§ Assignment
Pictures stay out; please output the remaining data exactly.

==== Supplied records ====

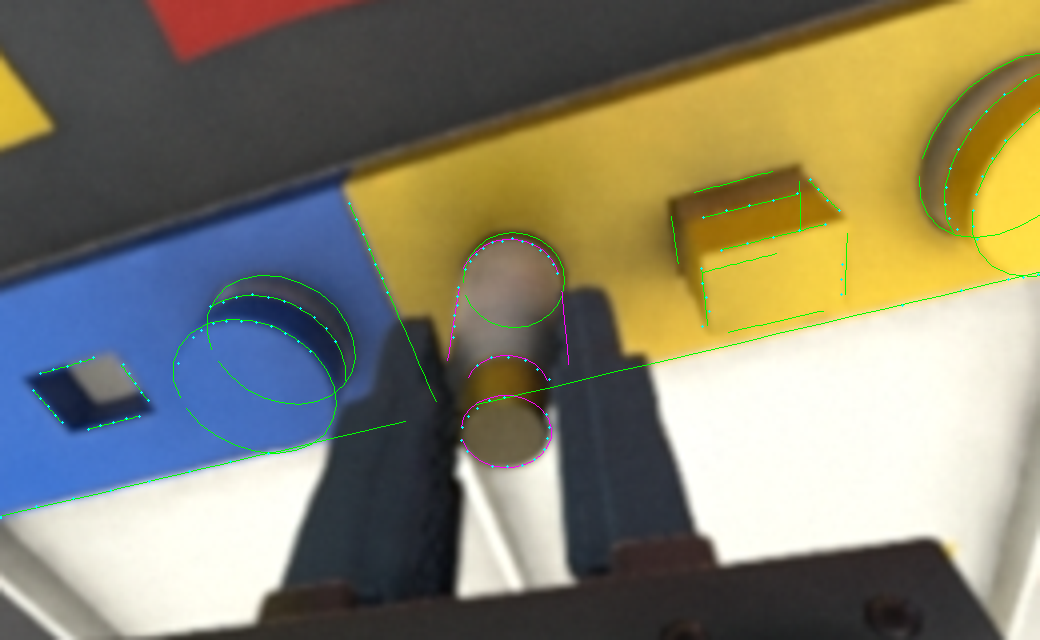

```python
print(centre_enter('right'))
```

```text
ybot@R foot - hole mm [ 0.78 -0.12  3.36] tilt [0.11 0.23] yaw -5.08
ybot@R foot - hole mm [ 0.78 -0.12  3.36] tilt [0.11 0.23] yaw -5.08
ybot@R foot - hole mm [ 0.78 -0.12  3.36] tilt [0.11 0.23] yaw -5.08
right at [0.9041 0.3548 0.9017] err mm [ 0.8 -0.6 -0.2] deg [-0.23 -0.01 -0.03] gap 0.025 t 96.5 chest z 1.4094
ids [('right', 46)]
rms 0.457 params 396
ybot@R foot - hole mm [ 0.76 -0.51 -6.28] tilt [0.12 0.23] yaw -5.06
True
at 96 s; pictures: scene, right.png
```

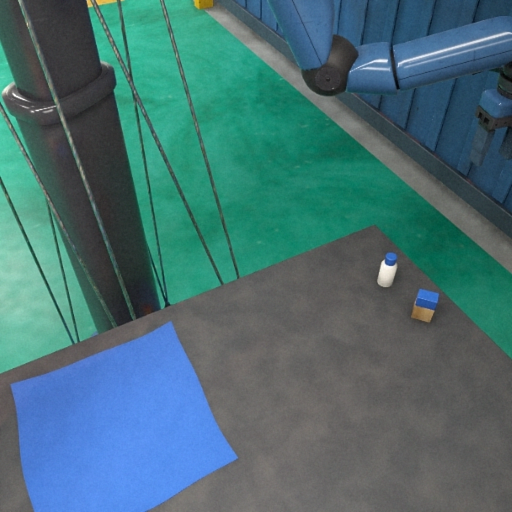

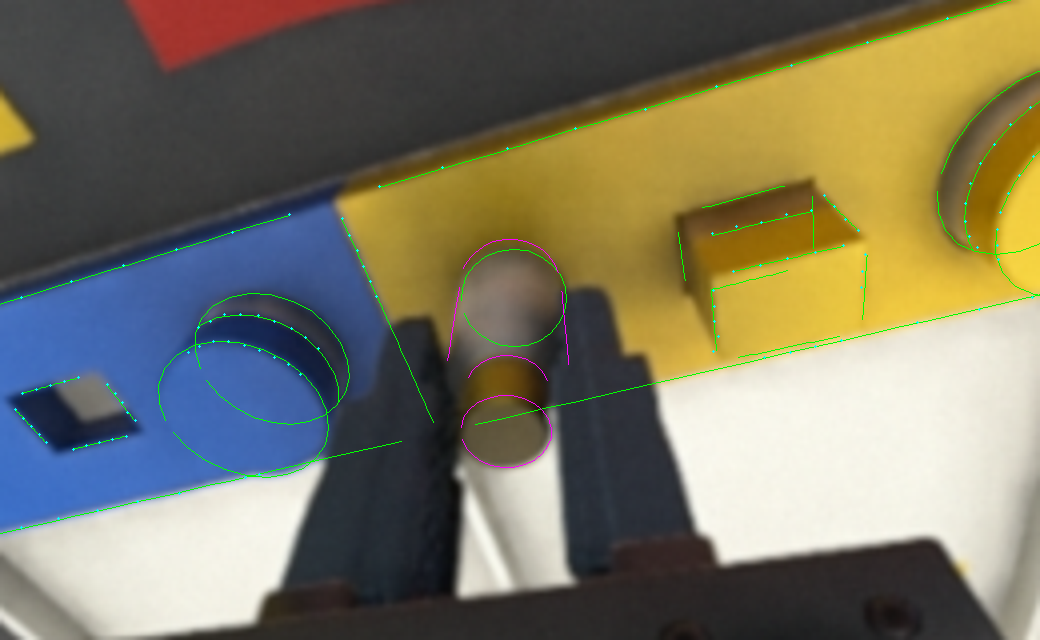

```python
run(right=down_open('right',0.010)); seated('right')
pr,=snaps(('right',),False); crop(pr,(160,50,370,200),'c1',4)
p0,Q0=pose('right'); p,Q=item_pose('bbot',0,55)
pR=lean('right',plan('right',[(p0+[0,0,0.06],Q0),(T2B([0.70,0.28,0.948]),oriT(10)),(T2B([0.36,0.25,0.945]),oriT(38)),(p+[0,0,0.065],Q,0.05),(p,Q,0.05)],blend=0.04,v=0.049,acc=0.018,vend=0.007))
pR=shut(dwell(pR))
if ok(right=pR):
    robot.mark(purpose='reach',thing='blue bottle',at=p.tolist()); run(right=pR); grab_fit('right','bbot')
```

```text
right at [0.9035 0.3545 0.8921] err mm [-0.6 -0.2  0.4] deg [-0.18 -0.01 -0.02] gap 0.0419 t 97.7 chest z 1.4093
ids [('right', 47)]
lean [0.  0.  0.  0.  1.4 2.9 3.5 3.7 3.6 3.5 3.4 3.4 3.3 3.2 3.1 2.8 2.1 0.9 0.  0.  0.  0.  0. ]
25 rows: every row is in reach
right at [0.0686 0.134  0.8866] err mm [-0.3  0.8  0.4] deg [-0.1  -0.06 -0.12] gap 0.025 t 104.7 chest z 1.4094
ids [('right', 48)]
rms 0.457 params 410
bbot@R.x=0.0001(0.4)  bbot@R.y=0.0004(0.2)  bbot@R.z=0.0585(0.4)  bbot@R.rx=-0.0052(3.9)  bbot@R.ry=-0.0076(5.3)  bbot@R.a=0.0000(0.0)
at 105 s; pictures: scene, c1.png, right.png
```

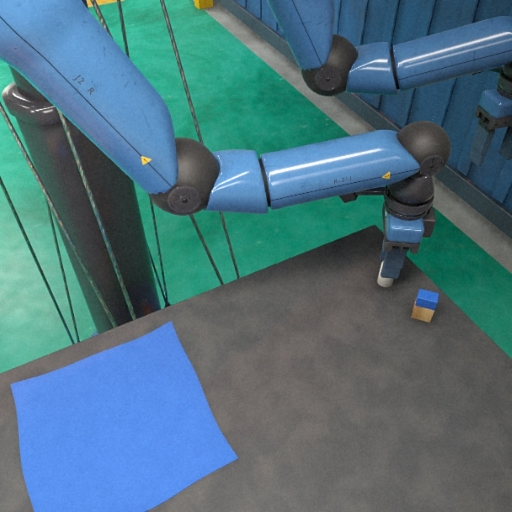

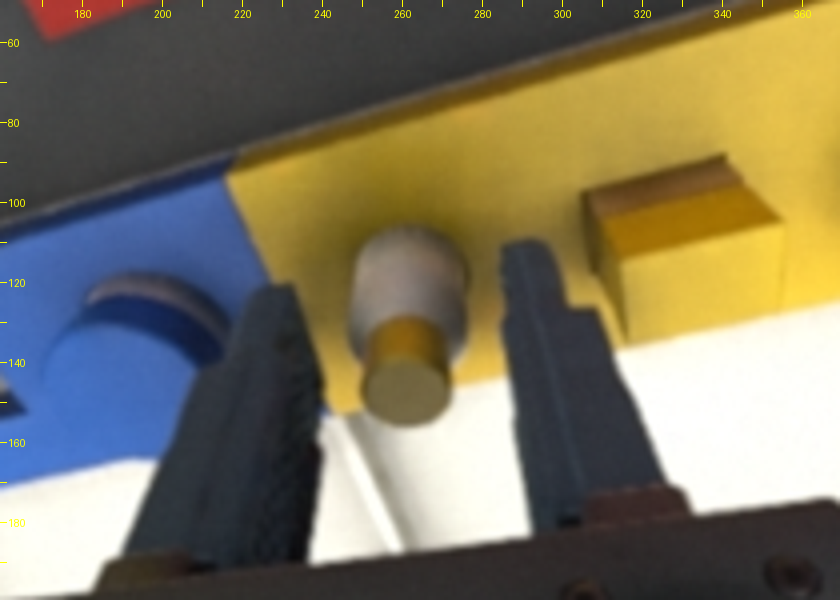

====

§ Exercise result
```python
print(centre_enter('right'))
```

```text
ybot@R foot - hole mm [ 0.78 -0.12  3.36] tilt [0.11 0.23] yaw -5.08
ybot@R foot - hole mm [ 0.78 -0.12  3.36] tilt [0.11 0.23] yaw -5.08
ybot@R foot - hole mm [ 0.78 -0.12  3.36] tilt [0.11 0.23] yaw -5.08
right at [0.9041 0.3548 0.9017] err mm [ 0.8 -0.6 -0.2] deg [-0.23 -0.01 -0.03] gap 0.025 t 96.5 chest z 1.4094
ids [('right', 46)]
rms 0.457 params 396
ybot@R foot - hole mm [ 0.76 -0.51 -6.28] tilt [0.12 0.23] yaw -5.06
True
at 96 s; pictures: scene, right.png
```



```python
run(right=down_open('right',0.010)); seated('right')
pr,=snaps(('right',),False); crop(pr,(160,50,370,200),'c1',4)
p0,Q0=pose('right'); p,Q=item_pose('bbot',0,55)
pR=lean('right',plan('right',[(p0+[0,0,0.06],Q0),(T2B([0.70,0.28,0.948]),oriT(10)),(T2B([0.36,0.25,0.945]),oriT(38)),(p+[0,0,0.065],Q,0.05),(p,Q,0.05)],blend=0.04,v=0.049,acc=0.018,vend=0.007))
pR=shut(dwell(pR))
if ok(right=pR):
    robot.mark(purpose='reach',thing='blue bottle',at=p.tolist()); run(right=pR); grab_fit('right','bbot')
```

```text
right at [0.9035 0.3545 0.8921] err mm [-0.6 -0.2  0.4] deg [-0.18 -0.01 -0.02] gap 0.0419 t 97.7 chest z 1.4093
ids [('right', 47)]
lean [0.  0.  0.  0.  1.4 2.9 3.5 3.7 3.6 3.5 3.4 3.4 3.3 3.2 3.1 2.8 2.1 0.9 0.  0.  0.  0.  0. ]
25 rows: every row is in reach
right at [0.0686 0.134  0.8866] err mm [-0.3  0.8  0.4] deg [-0.1  -0.06 -0.12] gap 0.025 t 104.7 chest z 1.4094
ids [('right', 48)]
rms 0.457 params 410
bbot@R.x=0.0001(0.4)  bbot@R.y=0.0004(0.2)  bbot@R.z=0.0585(0.4)  bbot@R.rx=-0.0052(3.9)  bbot@R.ry=-0.0076(5.3)  bbot@R.a=0.0000(0.0)
at 105 s; pictures: scene, c1.png, right.png
```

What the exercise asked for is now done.